We commonly hear that only a tiny percentage of Americans don't believe in God and that, as a Newsweek poll claimed this spring, 91 percent do. In fact, this is not true. How many unbelievers are there? The question is difficult to assess accurately because of the challenges of constructing survey questions that do not tap into the prevailing biases about religion. According to the American Religious Identification Survey, which interviewed more than 50,000 people, more than 29 million adults--one in seven Americans--declare themselves to be without religion. The more recent Baylor Religion Survey ("American Piety in the 21st Century") of more than 1,700 people, which bills itself as "the most extensive and sensitive study of religion ever conducted," calls for adjusting this number downward to exclude those who believe in a God but do not belong to a religion. Fair enough. But Baylor's own Gallup survey is a bit shaky for at least two reasons. It counts anyone who believes in a "higher power" but not God as believing in God--casting a vast net over adherents of everything from spirit to history to love. Yet the study allows unbelievers only one option: to not believe in "anything beyond the physical world," leaving no space for those who regard themselves as agnostics or skeptics, secularists or humanists. Contrast this with a more recent and more nuanced Financial Times/Harris poll of Europeans and Americans that allowed respondents to declare agnosticism as well as atheism: 18 percent of the more than 2,000 American respondents chose one or the other, while 73 percent affirmed belief in God or a supreme being.
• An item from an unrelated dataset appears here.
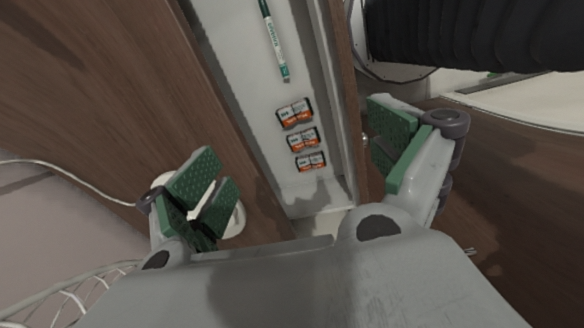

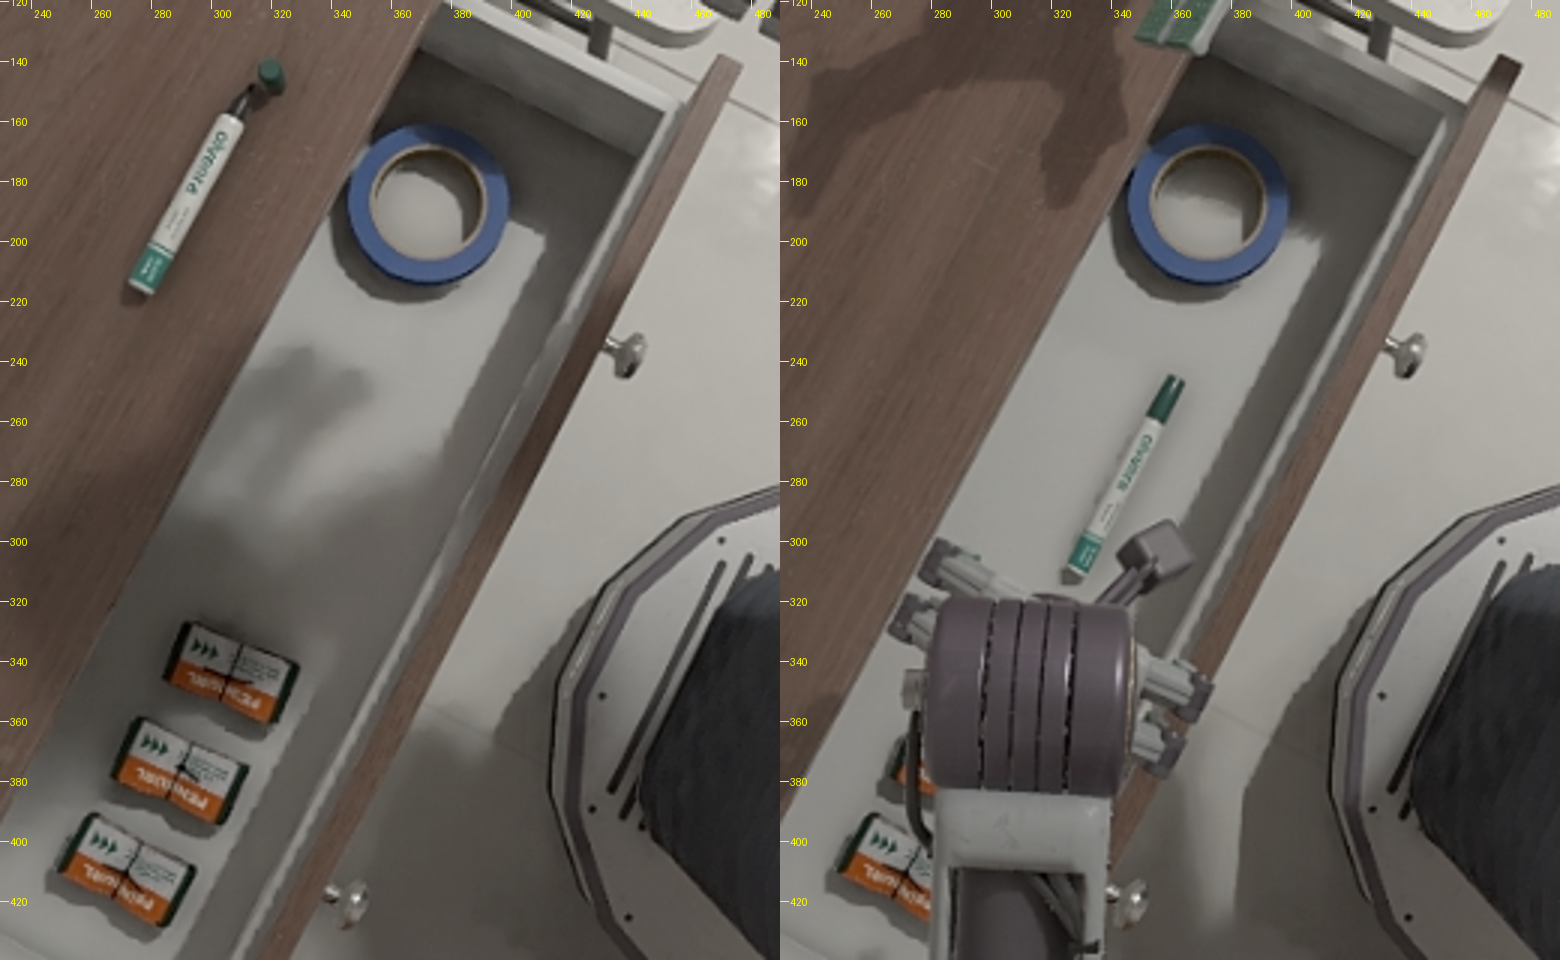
A more general issue affects American surveys on religious beliefs, namely, the "social desirability effect," in which respondents are reluctant to give an unpopular answer in a society in which being religious is the norm. What happens when questions are framed to overcome this distortion? The FT/H poll tried to counteract it by allowing space not only for the customary "Not sure" but also for "Would prefer not to say"--and 6 percent of Americans chose this as their answer to the question of whether they believed in God or a supreme being. Add to this those who declared themselves as atheists or agnostics and, lo and behold, the possible sum of unbelievers is nearly one in four Americans.

All this helps explain the popularity of the New Atheists--Americans as a whole may not be getting too much religion, but a significant constituency must be getting fed up with being routinely marginalized, ignored and insulted. After all, unbelievers are concentrated at the higher end of the educational scale--a recent Harris American poll shows that 31 percent of those with postgraduate education do not avow belief in God (compared with only 14 percent of those with a high school education or less). The percentage rises among professors and then again among professors at research universities, reaching 93 percent among members of the National Academy of Sciences. Unbelievers are to be found concentrated among those whose professional lives emphasize science or rationality and who also have developed a relatively high level of confidence in their own intellectual faculties. And they are frequently teachers or opinion-makers.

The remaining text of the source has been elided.